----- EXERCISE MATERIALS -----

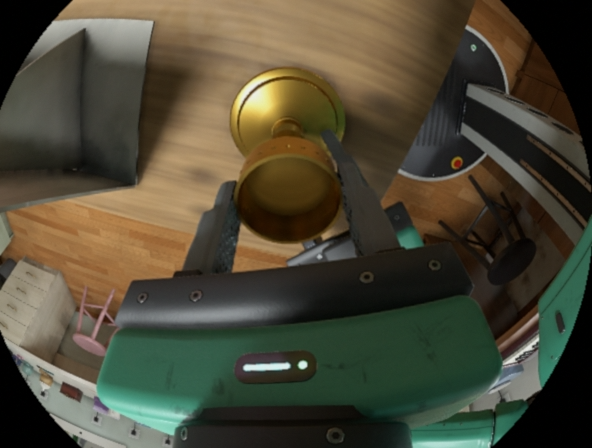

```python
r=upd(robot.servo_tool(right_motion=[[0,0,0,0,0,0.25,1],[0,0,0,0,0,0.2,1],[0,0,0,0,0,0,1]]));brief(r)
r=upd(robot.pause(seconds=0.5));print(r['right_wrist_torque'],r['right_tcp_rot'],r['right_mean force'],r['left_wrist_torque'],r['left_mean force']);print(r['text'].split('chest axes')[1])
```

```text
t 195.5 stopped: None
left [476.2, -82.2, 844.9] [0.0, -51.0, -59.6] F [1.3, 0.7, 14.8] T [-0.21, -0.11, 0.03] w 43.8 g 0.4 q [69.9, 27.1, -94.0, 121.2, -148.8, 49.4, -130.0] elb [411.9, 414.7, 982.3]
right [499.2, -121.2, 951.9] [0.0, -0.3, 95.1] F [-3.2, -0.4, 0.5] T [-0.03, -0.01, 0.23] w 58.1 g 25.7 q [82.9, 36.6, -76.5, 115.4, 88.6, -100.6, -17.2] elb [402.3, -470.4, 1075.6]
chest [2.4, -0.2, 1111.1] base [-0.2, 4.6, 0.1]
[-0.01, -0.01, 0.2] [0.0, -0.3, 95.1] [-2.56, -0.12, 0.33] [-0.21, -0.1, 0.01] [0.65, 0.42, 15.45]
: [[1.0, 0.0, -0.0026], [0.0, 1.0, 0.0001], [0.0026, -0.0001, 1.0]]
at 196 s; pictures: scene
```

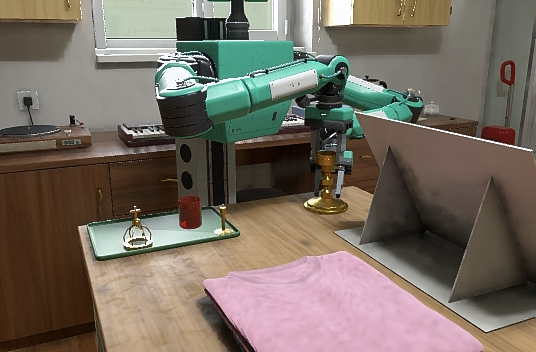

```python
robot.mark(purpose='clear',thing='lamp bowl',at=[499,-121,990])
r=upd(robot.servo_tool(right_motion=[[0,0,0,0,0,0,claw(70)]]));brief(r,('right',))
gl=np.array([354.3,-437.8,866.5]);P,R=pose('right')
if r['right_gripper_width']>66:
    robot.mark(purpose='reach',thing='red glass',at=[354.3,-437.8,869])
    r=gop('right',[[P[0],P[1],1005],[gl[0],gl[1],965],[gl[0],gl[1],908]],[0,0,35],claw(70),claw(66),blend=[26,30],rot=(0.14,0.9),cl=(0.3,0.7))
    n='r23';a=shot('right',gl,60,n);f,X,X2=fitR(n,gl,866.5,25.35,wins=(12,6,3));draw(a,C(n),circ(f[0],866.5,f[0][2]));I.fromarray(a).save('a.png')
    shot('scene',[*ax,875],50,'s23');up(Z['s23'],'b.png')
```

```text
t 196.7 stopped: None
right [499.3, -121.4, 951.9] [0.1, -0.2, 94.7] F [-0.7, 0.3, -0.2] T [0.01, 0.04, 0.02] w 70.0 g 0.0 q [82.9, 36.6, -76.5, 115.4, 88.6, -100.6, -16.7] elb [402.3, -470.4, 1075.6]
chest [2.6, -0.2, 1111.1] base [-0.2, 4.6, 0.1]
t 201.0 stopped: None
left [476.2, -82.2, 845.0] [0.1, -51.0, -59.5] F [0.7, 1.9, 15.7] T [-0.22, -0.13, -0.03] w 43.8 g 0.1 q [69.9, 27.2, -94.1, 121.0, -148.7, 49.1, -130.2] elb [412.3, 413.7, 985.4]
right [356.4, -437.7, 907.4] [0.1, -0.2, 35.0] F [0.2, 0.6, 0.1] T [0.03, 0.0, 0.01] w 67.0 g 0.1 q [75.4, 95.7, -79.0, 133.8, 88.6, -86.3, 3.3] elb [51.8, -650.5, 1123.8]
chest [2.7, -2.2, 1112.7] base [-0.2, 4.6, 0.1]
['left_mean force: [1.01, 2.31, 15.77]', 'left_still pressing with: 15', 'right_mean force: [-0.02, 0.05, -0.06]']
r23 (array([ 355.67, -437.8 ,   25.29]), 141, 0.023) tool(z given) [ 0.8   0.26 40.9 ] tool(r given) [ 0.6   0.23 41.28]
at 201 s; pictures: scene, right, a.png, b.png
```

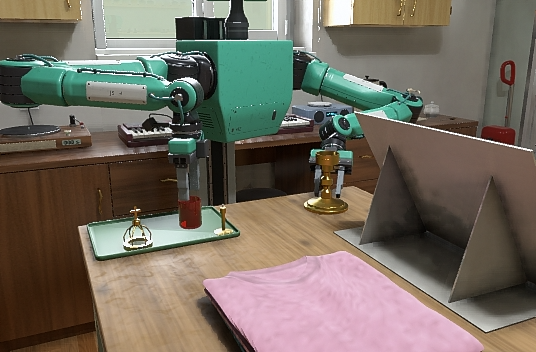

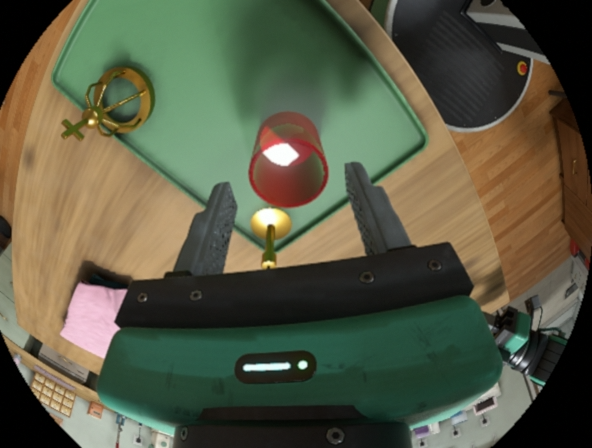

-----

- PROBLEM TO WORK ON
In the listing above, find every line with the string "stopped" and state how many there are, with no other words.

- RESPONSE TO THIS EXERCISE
3